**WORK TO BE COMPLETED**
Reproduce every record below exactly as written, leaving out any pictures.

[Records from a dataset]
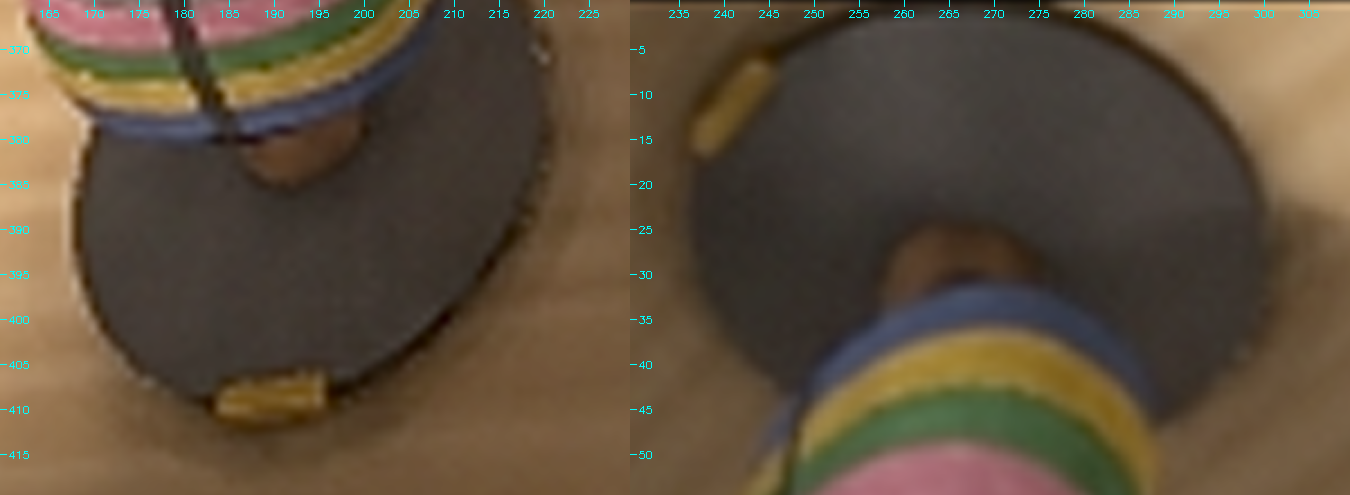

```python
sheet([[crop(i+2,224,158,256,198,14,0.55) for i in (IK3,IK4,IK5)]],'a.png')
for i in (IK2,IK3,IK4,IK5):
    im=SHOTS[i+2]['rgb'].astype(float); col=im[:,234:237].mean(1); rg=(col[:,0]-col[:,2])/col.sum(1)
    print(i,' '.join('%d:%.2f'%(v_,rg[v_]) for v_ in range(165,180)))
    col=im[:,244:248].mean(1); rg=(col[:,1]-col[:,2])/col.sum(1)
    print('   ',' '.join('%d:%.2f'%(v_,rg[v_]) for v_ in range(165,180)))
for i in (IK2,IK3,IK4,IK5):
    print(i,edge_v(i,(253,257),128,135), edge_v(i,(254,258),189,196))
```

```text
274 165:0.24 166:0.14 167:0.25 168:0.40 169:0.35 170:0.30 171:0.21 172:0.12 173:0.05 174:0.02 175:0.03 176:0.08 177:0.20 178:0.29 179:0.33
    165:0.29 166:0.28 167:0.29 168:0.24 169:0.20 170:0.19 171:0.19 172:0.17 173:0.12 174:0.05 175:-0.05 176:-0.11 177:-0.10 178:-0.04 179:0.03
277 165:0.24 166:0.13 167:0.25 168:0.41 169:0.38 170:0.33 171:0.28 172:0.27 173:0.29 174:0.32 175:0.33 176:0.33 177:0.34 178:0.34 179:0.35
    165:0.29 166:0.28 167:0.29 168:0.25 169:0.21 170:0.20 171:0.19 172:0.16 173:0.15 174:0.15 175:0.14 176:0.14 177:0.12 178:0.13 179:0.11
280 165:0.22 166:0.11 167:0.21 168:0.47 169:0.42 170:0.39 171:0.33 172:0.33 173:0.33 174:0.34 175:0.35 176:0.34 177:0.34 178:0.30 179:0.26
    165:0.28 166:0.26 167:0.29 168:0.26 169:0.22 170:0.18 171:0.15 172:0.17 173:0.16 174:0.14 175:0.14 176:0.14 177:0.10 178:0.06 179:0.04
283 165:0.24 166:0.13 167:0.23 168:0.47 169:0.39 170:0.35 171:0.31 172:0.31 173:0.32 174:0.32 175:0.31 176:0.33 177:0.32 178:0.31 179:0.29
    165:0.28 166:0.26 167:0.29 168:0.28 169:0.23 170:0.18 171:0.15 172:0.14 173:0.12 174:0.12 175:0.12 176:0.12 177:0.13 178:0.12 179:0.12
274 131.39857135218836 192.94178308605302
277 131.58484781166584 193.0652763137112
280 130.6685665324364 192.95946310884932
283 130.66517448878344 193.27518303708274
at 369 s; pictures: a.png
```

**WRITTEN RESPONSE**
```python
sheet([[crop(i+2,224,158,256,198,14,0.55) for i in (IK3,IK4,IK5)]],'a.png')
for i in (IK2,IK3,IK4,IK5):
    im=SHOTS[i+2]['rgb'].astype(float); col=im[:,234:237].mean(1); rg=(col[:,0]-col[:,2])/col.sum(1)
    print(i,' '.join('%d:%.2f'%(v_,rg[v_]) for v_ in range(165,180)))
    col=im[:,244:248].mean(1); rg=(col[:,1]-col[:,2])/col.sum(1)
    print('   ',' '.join('%d:%.2f'%(v_,rg[v_]) for v_ in range(165,180)))
for i in (IK2,IK3,IK4,IK5):
    print(i,edge_v(i,(253,257),128,135), edge_v(i,(254,258),189,196))
```

```text
274 165:0.24 166:0.14 167:0.25 168:0.40 169:0.35 170:0.30 171:0.21 172:0.12 173:0.05 174:0.02 175:0.03 176:0.08 177:0.20 178:0.29 179:0.33
    165:0.29 166:0.28 167:0.29 168:0.24 169:0.20 170:0.19 171:0.19 172:0.17 173:0.12 174:0.05 175:-0.05 176:-0.11 177:-0.10 178:-0.04 179:0.03
277 165:0.24 166:0.13 167:0.25 168:0.41 169:0.38 170:0.33 171:0.28 172:0.27 173:0.29 174:0.32 175:0.33 176:0.33 177:0.34 178:0.34 179:0.35
    165:0.29 166:0.28 167:0.29 168:0.25 169:0.21 170:0.20 171:0.19 172:0.16 173:0.15 174:0.15 175:0.14 176:0.14 177:0.12 178:0.13 179:0.11
280 165:0.22 166:0.11 167:0.21 168:0.47 169:0.42 170:0.39 171:0.33 172:0.33 173:0.33 174:0.34 175:0.35 176:0.34 177:0.34 178:0.30 179:0.26
    165:0.28 166:0.26 167:0.29 168:0.26 169:0.22 170:0.18 171:0.15 172:0.17 173:0.16 174:0.14 175:0.14 176:0.14 177:0.10 178:0.06 179:0.04
283 165:0.24 166:0.13 167:0.23 168:0.47 169:0.39 170:0.35 171:0.31 172:0.31 173:0.32 174:0.32 175:0.31 176:0.33 177:0.32 178:0.31 179:0.29
    165:0.28 166:0.26 167:0.29 168:0.28 169:0.23 170:0.18 171:0.15 172:0.14 173:0.12 174:0.12 175:0.12 176:0.12 177:0.13 178:0.12 179:0.12
274 131.39857135218836 192.94178308605302
277 131.58484781166584 193.0652763137112
280 130.6685665324364 192.95946310884932
283 130.66517448878344 193.27518303708274
at 369 s; pictures: a.png
```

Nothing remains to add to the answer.